Crítica de 'The Duke of Burgundy'
Foto (efecto bob): freudstein.co.uk

No se puede decir qué supone mayor heroicidad; hacer un cine como el que propone Peter Strickland, o el estreno en salas en España de dos de sus tres películas, fuera de fechas (The Duke of Burgundy (2014) y Berberian Sound Studio (2012)) gracias a la distribuidora La Aventura. Contando, entre otros, con sus compatriotas Ben Wheatley y Amy Jump en la producción ejecutiva (Kill List, A Field in England, High-Rise), la tercera película del realizador británico se pudo ver en octubre de 2014 en el Festival de Sitges.

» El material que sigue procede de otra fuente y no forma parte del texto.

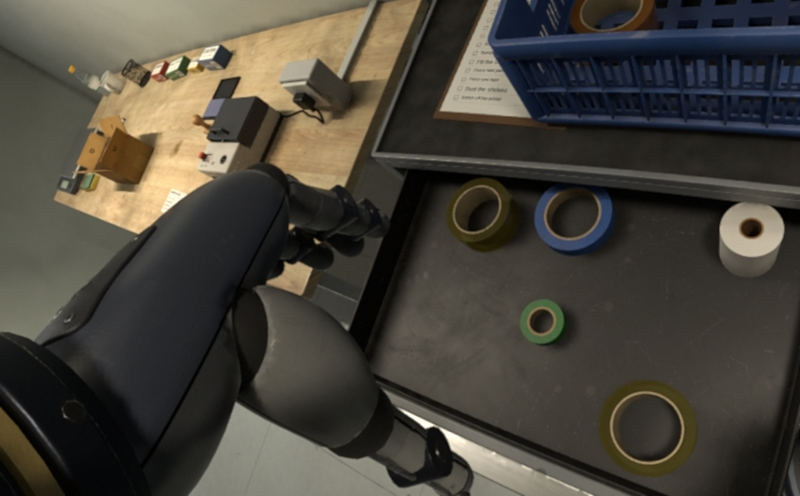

Peter Strickland tuvo especial repercusión en Europa cuando su segunda película, Berberian Sound Studio, se alzó con diversos premios entre los festivales en los que se estuvo moviendo, destacando su paso por el Festival Internacional de Cine de Locarno, el Festival de Sitges, de nuevo, y, especialmente, su triunfo en los British Independent Film Awards. En esta película ya se podían anticipar rasgos que Strickland iba a convertir, al realizar The Duke of Burgundy, en sellos de estilo y de visión personal; el uso y la edición del sonido, el componente estético de su universo, el interés por ciertos pasajes de surrealismo en sus historias, el peso de la simbología (tanto en imagen como en palabra), y ciertos guiños a David Lynch, Roman Polanski, o incluso a Yorgos Lanthimos.

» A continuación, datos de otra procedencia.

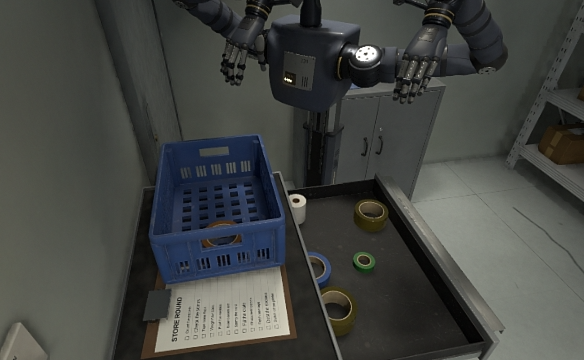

The Duke of Burgundy es una película que merece ser vista sin saber absolutamente nada. Entrar en ella, sumergirte y bucear en su universo, con todas las herramientas cinematográficas con las que trabaja, es un privilegio para aquel espectador que logre entrar en la película. Es una de esas películas en las que o conectas y entras hasta la cocina, o te quedas fuera, disfrutando de unas imágenes y sonidos que te pueden parecer interesantes, pero no te dicen nada. Cuesta separar la narrativa de la estética, del estilo visual y sonoro. Hay un pretexto temático que sirve de contexto, para después desplegar una serie de situaciones que se articulan gracias a valores estéticos y cinematográficos, hasta límites en los que la historia y el conflicto desaparecen. Por ello, se pide al espectador paciencia e intuición, y el amalgama que se produce al darse cita todo lo ya citado provoca una cadena de imágenes y sonidos hipnóticos.

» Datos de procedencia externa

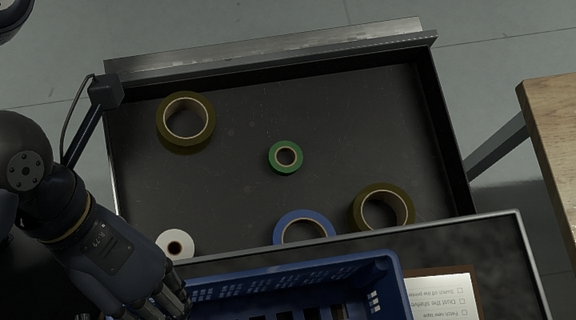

Por otro lado, y como sucedía en Berberian Sound Studio, Peter Strickland trabaja con temas o secuencias en las que es difícil ser implícito. No obstante, The Duke of Burgundy alcanza unas cotas de sutileza y pudor en las acciones de las introvertidas protagonistas (interpretadas por Sidse Babett Knudsen y Chiara D'Anna) que es difícil que el espectador no quede sensibilizado y vulnerable ante los sucesos que plantea la historia. Es también de valorar las características socioculturales que han definido los dos personajes protagonistas: dos mujeres maduras que están trabajadas con dedicación en que figuren en la película como dos morbosos enigmas, con una constante pero cuidada carga erótica. Se puede premiar esa labor de que ambas actrices, desde fuera, no entren en los cánones que nos tiene acostumbrado el cine más glamuroso y de putiferio, sino que haya cierto trabajo en los diálogos, fotografía, vestuario, arte, etc. en que se consiga el efecto deseado desde un principio para la película.

En definitiva, The Duke of Burgundy es una película que merece la pena experimentar. Aunque en su historia se le pueda recriminar más, es indudable el sólido trabajo en diferentes departamentos y detalles, algo que sólo un gran realizador (rodeado de un buen equipo, claro está) puede elaborar de manera consciente, y haciendo un esfuerzo por empapar la técnica de todo el espíritu estético e ideológico de una historia. Habrá espectadores incapaces de pronunciar al proyeccionista "Pinastri".